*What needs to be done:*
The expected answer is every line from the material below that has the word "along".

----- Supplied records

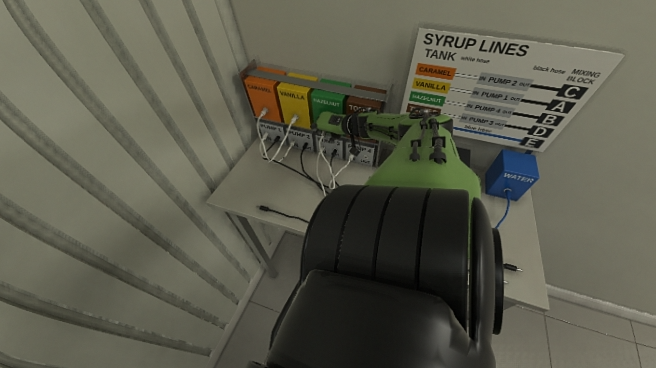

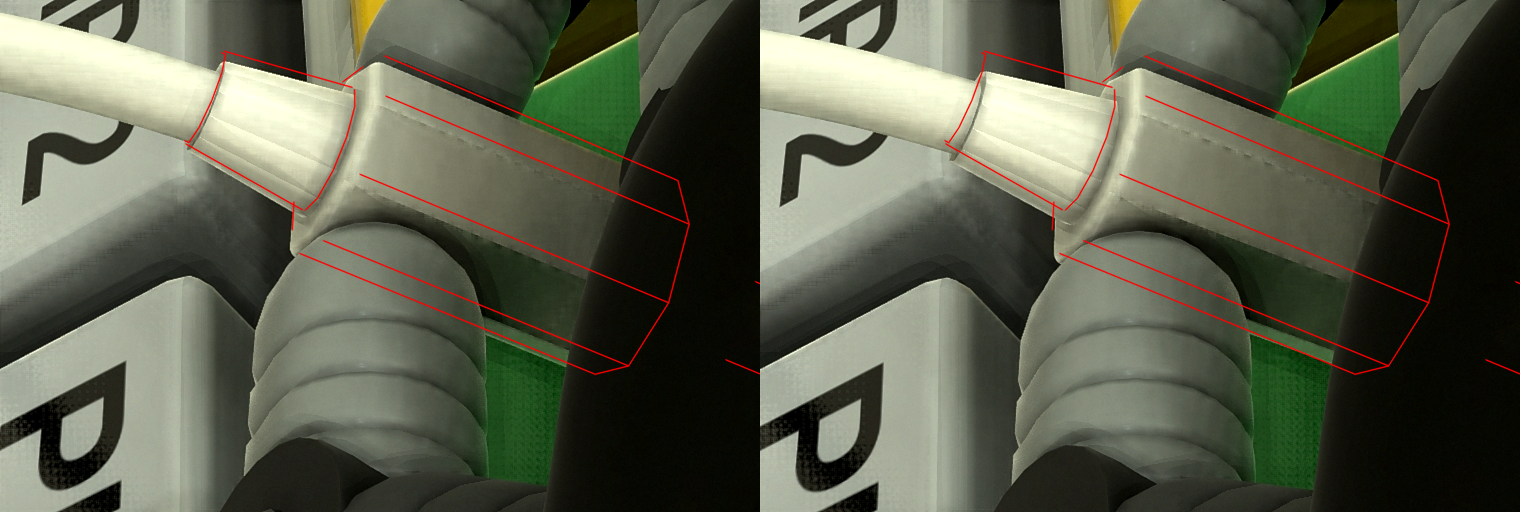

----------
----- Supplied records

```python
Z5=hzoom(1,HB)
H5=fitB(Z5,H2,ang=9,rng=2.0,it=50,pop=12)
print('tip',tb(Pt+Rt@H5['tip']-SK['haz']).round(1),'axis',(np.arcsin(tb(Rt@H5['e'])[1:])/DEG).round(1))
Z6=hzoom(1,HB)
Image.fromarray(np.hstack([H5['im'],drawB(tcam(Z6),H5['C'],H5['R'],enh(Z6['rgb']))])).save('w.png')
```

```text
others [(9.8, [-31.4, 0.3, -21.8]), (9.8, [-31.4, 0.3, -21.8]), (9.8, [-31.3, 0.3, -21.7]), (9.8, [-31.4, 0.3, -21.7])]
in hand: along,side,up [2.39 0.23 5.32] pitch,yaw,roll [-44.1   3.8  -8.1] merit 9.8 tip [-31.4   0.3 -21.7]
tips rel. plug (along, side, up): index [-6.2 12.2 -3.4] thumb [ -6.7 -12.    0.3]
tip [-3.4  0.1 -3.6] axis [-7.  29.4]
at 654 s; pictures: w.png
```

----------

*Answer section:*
in hand: along,side,up [2.39 0.23 5.32] pitch,yaw,roll [-44.1   3.8  -8.1] merit 9.8 tip [-31.4   0.3 -21.7]
tips rel. plug (along, side, up): index [-6.2 12.2 -3.4] thumb [ -6.7 -12.    0.3]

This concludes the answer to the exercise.